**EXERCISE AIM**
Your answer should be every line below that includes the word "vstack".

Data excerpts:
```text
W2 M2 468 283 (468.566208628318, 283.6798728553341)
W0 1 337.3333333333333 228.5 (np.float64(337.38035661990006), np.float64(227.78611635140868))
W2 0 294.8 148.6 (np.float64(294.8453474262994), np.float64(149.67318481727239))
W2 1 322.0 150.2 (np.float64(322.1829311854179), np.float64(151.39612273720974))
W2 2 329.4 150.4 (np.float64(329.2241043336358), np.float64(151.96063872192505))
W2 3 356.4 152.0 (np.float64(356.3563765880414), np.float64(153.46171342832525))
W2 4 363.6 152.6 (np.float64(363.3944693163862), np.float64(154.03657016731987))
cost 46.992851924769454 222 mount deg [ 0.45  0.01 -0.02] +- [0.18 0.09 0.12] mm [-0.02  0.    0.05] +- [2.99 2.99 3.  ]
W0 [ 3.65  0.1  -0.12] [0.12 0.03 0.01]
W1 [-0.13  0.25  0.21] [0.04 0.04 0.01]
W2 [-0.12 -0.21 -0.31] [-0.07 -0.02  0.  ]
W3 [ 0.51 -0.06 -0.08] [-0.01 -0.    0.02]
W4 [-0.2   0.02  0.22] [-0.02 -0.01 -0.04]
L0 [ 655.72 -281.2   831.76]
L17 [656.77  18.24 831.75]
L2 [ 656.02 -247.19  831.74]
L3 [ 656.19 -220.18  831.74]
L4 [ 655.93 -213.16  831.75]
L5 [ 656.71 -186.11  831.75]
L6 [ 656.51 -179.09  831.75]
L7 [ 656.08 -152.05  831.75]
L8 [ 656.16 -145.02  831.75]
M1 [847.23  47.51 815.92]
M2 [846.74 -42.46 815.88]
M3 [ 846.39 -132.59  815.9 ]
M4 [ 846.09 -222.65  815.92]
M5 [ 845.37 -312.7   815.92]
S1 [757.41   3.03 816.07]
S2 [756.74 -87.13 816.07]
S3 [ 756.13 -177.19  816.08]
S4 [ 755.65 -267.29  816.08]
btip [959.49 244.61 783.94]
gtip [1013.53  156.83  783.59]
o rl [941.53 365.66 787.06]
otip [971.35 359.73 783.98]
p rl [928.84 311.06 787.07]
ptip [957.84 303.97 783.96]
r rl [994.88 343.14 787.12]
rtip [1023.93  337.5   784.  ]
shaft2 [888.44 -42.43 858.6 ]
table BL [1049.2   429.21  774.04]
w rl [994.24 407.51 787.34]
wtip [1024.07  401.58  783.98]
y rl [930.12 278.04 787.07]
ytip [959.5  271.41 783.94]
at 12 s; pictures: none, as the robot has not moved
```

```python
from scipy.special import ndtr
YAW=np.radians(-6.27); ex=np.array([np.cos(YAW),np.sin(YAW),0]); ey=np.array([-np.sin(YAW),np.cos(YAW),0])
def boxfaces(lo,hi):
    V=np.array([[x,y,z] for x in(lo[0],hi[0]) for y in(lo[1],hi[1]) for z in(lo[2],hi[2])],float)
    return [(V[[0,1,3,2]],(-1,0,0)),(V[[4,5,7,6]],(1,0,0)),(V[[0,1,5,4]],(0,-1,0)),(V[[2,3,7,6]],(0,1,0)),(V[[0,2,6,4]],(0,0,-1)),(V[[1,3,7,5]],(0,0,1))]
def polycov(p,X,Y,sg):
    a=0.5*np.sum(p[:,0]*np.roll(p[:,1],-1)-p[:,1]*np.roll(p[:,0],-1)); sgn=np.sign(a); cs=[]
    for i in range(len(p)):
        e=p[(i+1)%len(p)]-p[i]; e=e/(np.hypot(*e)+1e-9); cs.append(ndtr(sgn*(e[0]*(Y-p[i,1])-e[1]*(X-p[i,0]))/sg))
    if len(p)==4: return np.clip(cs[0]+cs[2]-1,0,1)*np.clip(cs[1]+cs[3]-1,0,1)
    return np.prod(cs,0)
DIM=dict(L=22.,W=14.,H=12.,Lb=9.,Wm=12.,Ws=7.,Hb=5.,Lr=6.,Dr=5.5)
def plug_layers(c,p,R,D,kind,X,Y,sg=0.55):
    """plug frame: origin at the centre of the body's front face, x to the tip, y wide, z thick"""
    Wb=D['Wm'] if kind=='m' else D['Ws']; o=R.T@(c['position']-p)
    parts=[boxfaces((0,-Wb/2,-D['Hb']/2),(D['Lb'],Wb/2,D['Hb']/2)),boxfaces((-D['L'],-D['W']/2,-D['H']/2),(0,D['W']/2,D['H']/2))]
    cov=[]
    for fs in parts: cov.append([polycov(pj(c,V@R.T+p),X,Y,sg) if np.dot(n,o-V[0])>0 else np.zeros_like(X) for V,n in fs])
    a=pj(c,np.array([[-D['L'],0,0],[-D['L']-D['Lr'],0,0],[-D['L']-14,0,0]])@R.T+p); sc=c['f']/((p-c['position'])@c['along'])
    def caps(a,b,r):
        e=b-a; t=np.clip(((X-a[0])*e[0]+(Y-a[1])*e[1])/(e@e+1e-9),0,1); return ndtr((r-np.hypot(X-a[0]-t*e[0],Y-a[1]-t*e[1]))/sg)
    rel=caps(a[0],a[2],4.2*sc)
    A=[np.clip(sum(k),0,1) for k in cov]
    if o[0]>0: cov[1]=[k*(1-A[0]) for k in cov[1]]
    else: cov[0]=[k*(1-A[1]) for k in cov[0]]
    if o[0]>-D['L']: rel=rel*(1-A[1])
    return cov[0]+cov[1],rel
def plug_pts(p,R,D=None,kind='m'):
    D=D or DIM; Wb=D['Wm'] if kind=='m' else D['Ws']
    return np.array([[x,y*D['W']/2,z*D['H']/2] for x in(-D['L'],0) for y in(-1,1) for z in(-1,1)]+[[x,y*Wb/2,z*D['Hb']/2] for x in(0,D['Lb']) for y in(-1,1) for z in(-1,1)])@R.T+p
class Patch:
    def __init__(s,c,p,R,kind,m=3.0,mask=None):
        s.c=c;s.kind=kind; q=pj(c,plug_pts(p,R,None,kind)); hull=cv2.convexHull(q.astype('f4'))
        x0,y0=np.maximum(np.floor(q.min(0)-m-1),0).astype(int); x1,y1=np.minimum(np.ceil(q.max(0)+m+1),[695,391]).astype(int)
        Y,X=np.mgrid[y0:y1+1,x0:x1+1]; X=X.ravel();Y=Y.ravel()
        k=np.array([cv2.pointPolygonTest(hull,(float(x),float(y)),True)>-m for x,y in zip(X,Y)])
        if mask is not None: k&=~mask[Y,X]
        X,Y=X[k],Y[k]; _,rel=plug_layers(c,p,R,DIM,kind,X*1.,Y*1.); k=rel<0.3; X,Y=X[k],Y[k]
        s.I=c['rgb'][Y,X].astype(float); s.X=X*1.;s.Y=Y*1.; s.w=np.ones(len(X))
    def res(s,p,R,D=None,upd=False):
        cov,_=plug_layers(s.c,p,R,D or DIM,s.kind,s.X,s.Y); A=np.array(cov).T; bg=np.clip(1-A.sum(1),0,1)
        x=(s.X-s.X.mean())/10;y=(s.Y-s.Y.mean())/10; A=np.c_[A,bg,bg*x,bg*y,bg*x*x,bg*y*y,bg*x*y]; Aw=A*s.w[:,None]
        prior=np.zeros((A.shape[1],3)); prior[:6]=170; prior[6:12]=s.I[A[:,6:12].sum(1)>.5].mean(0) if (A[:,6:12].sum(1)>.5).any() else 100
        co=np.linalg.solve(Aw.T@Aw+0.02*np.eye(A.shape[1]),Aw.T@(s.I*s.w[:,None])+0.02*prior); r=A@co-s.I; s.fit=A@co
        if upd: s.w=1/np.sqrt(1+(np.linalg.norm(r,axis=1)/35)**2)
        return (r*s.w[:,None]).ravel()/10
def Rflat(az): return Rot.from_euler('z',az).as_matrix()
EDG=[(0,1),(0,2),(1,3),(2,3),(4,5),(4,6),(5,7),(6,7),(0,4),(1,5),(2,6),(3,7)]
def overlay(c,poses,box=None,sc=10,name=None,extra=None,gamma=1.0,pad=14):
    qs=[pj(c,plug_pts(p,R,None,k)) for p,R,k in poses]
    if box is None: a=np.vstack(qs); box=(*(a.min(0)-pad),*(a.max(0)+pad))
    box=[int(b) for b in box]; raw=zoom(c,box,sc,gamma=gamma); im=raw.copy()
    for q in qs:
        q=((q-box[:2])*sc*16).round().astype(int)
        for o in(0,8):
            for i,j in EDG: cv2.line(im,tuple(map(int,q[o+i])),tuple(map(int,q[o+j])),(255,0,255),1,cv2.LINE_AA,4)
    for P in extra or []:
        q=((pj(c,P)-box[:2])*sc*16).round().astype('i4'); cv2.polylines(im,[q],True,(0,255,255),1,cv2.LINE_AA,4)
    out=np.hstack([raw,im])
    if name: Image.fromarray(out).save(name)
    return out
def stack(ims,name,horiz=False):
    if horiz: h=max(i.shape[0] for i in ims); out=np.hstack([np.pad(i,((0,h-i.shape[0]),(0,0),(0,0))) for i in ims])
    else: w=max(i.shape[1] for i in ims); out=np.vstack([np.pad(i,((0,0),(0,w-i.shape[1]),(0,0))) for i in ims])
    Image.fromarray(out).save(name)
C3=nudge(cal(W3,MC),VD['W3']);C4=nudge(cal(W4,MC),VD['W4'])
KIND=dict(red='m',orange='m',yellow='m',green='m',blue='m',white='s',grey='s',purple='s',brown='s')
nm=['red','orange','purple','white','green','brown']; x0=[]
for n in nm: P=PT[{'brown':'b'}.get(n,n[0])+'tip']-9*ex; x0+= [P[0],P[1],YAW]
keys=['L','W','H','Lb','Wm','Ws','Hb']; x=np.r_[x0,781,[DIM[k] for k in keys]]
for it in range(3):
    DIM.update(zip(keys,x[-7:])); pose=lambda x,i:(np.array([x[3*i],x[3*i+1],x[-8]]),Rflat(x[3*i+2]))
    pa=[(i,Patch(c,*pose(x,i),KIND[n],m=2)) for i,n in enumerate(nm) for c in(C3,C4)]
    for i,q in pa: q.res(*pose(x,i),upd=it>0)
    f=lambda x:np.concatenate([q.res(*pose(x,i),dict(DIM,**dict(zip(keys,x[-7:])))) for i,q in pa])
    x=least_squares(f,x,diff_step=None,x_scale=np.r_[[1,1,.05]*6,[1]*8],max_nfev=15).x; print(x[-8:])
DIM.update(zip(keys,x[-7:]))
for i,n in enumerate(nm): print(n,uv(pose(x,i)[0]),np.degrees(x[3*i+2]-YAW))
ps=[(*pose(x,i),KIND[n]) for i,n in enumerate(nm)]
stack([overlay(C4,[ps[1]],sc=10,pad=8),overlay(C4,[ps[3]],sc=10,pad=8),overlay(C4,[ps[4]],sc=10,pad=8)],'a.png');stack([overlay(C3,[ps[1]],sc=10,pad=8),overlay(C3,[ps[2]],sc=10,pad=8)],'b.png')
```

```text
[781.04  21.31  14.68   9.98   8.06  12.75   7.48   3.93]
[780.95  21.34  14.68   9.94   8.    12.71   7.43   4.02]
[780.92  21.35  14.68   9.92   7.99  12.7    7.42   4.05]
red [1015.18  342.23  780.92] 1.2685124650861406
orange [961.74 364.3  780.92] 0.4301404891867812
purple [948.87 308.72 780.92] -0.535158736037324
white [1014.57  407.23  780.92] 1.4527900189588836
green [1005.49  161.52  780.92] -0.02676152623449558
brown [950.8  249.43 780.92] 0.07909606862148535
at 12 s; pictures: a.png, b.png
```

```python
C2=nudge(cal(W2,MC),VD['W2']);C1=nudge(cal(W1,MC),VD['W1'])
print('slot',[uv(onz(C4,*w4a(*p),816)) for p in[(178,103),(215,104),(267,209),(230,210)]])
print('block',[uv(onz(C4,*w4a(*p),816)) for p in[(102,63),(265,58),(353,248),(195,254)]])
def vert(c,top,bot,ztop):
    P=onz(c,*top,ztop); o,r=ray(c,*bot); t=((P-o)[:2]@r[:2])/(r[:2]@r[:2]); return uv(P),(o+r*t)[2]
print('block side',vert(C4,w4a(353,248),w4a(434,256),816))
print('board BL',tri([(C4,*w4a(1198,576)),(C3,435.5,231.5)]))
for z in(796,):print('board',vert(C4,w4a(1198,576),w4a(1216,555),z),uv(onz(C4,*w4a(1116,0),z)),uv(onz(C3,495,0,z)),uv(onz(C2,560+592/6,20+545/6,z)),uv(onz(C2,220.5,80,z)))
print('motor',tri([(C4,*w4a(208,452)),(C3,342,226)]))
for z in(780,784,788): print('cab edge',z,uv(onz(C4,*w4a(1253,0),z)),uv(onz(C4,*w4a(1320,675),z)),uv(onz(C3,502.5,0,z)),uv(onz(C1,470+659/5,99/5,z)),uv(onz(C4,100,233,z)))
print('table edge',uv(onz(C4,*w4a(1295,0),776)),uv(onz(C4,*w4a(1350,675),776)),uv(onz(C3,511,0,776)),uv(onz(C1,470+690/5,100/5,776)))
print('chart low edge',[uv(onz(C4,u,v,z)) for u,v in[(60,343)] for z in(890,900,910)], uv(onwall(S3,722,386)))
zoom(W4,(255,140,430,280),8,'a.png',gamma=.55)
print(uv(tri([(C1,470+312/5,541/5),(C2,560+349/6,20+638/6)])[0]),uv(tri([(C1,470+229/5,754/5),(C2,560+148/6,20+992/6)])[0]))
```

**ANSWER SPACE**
    if box is None: a=np.vstack(qs); box=(*(a.min(0)-pad),*(a.max(0)+pad))
    else: w=max(i.shape[1] for i in ims); out=np.vstack([np.pad(i,((0,0),(0,w-i.shape[1]),(0,0))) for i in ims])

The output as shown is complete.